MSW: Can you tell us a little about yourself? When did you first become interested in art?

AI: Hi! I’m Amanda Ingrassia. I became interested in art in my early 20s. I had a lot of emotions I wasn’t sure how to work through. I discovered art gave me an outlet for things I didn’t have words for. 

MSW: Could you tell us a little about the projects you’re working on at the moment?

AI: Right now, I’m really into watercolor and digital arts such as working with Procreate on my iPad.

MSW: How do you use your art to help with chronic migraines?

AI: That’s a really good question! Stress can exacerbate Chronic Migraine, so I often use art to help focus my mind and reduce my stress. I’m on the extreme end of the Migraine spectrum, so I have attacks constantly. (Since 2005!)

MSW: Do you ever create art that describes your pain or your emotional or physical state of being? Would you mind sharing some images with us?

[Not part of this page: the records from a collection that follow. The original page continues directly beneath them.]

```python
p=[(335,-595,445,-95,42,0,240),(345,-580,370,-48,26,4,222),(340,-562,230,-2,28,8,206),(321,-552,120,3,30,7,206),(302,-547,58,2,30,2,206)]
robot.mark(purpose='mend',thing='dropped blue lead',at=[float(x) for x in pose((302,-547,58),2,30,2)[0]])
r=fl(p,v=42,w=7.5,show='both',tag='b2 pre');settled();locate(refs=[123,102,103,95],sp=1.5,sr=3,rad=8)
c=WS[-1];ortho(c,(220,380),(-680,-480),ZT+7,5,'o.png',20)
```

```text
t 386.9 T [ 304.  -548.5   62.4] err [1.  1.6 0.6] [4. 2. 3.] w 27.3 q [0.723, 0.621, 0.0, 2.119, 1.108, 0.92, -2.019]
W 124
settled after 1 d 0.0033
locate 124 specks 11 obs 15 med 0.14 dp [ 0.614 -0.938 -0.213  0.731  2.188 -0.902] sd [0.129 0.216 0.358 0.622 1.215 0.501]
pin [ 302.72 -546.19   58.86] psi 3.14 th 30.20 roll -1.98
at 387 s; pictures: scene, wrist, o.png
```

AI: Yes, definitely. Most of my art revolves around expressing things I can’t find words for. In addition to Chronic Migraine, I also have anxiety disorders and depression. Art–especially painting–has really helped me express some of the inner pain that comes with those diseases.

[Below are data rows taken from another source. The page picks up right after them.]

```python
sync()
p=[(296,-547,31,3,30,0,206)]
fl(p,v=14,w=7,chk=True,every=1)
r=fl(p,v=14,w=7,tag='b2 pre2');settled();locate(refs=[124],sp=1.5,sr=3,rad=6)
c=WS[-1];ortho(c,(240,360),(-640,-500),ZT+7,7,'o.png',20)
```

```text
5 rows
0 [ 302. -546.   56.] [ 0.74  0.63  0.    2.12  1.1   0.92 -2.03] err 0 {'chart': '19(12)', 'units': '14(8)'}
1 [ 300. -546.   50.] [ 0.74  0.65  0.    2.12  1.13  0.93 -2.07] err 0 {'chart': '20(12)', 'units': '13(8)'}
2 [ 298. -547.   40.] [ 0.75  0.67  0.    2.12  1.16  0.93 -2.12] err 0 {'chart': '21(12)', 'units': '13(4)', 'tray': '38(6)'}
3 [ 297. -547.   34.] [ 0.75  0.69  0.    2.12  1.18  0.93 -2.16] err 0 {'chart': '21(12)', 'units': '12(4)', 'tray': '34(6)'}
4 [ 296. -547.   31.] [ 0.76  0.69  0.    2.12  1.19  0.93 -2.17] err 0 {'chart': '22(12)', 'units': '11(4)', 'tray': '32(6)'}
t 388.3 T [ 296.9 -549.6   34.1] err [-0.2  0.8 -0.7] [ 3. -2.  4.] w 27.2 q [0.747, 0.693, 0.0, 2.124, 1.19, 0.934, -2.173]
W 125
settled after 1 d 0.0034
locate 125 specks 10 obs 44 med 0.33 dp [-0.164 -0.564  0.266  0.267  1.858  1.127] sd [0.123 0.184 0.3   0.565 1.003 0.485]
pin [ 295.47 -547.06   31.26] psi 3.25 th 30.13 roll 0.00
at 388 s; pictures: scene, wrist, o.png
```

Don’t talk to me” comes to mind. I both love and hate that piece. I painted it in during a really dark time. My anxiety was very poorly controlled, and I both craved human contact and was completely overwhelmed by it. 

Sometimes it sneaks up on me” is another piece that was done around the same time. Here I was living a very successful life on the outside, but I was hiding my Chronic Migraine which was slowly spiraling out of control.

This piece was made using this really thick medium that is almost like honey. It’s hard to control, and when it hits the canvas, it would sink into the paint, pushing it out of the way. It felt heavy and was a pain to clean. It felt so much like what was happening in my mind and body.

MSW: How do you think art could be used for treatment in chronic illness? What benefits could art have to a patient? Do you think art could help health practitioners understand their patients better?

AI: I do. Not to cure, but definitely to help manage. We sometimes bifurcate our health into mental and physical, but we’re single, united beings. I believe that creating things is a unique part of being human. And in creating, we are given an opportunity to express ourselves.

Expressing yourself can really help in managing stress and anxiety, as well as helping you have stronger frameworks for life. Improving how you think and interact with your emotions can have a big impact on how you deal with pain and other physical symptoms.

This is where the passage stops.